Eco-friendly construction minimises waste: Global meet venue in Kerala shows the way

Kumarakom Sherpas Meet
The construction of the structures were carried out by Kerala Arts and Craft Village in association with Uralungal Labour Contract Cooperative Society (ULCCS). Photos: Special arrangement

The venue of the second G20 Sherpas meeting in Kumarakom, Kerala, recently has attracted the attention of delegates and policymakers alike. Apart from the scenic beauty of the backwaters, the site showed how eco-friendly and sustainable construction that generates lesser waste is possible. KTDC Waterscapes, the main venue of the event, was transformed into a cradle of nature where art and craft fused into an architectural splendour.

The structures were carried out by Kerala Arts and Craft Village in association with Uralungal Labour Contract Cooperative Society (ULCCS). The uniqueness of the construction was the sustainability of the structural design and the materials used. All the structures at the venue were built using natural materials.

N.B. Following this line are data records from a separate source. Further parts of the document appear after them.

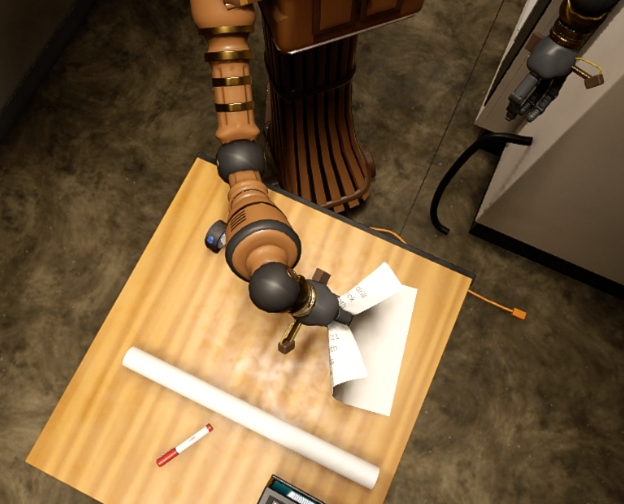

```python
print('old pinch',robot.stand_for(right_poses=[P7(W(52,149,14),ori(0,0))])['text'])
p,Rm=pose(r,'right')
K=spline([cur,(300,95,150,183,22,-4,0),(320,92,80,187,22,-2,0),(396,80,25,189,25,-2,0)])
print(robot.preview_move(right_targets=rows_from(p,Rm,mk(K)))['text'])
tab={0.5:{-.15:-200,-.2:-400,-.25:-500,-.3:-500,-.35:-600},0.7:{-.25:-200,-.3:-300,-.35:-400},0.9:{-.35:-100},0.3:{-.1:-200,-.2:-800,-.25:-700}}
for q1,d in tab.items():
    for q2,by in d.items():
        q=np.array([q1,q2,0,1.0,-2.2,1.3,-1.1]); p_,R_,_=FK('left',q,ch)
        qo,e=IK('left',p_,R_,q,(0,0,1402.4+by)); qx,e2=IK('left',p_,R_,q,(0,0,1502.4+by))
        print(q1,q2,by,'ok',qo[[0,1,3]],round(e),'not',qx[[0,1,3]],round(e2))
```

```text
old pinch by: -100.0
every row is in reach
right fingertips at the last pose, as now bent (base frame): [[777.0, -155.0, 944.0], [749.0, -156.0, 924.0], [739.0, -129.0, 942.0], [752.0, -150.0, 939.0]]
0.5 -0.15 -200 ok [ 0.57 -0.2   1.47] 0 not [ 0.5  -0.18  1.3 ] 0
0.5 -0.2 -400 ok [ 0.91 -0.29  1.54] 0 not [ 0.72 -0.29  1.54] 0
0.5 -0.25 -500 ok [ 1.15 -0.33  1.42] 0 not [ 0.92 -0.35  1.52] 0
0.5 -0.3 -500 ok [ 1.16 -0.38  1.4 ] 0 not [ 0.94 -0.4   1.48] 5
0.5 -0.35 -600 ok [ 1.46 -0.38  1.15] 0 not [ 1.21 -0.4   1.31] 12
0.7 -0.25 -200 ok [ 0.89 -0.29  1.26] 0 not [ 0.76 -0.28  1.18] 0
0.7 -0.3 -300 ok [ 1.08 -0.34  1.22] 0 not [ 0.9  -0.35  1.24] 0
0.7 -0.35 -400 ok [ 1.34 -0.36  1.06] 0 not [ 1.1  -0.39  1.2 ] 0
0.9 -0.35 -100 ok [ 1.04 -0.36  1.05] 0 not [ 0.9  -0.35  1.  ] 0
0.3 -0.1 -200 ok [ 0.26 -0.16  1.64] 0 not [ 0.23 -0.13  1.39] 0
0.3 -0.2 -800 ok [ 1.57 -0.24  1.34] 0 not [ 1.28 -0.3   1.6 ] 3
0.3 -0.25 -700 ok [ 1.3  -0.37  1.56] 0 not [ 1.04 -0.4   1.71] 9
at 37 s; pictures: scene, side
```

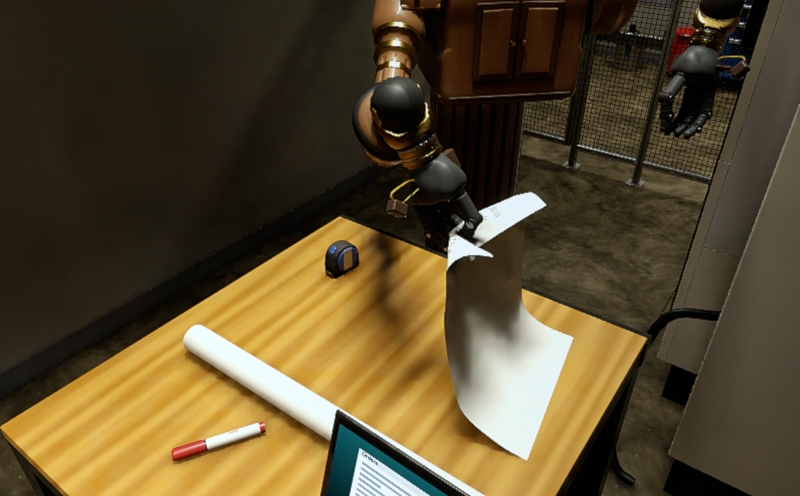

The initiative was the brainchild of V Vighneswari IAS, MD, Kerala Tourism Development Corporation (KTDC). Amitabh Kant, former CEO of NITI Aayog and at present, the G20 Sherpa of India during its presidency year, was also particular about making the venue eco-friendly and sustainable in every possible way.

The construction

The wall-panelling of the convention centre and pavilions were done with cane, wood and reeds. A woolen material was used in between the layers of the natural walls of the auditorium to make it acoustic. "Weaved cane employing CNC cutting was used to beautify the interiors. While the false ceiling was made with bamboo, mural paintings were used to adorn the walls," said Sreeprasad, CEO, Kerala Arts and Crafts Village. "If the construction was carried out using concrete and gypsum boards, as is usually done for such structures, the expenses would have ballooned and would have created the heap of waste by the time the event got over," Sreeprasad said, adding that the structures were erected using treated materials. That means the dismantled structure can be reused in the future for similar events.

The interiors

During discussions on the convention centre with ULCCS, KTDC had two major demands. One, the backwaters must be visible from the venue and two, the construction must be ecologically sustainable.

“And we toed the line exactly following the State Wetland Authority Kerala's (SWAK) directive that prevents any construction within 50 metres of backwaters coast," Ajaz Fazal, the project architect with the ULCCS who designed the convention centre said.

“The interiors were not in the scheme of things initially. We undertook the task only by early February. The PEB (or pre-engineered building) structures were erected fast and the beautification programme followed swiftly. It was carried out by 'Uravu' based in Wayanad," he said.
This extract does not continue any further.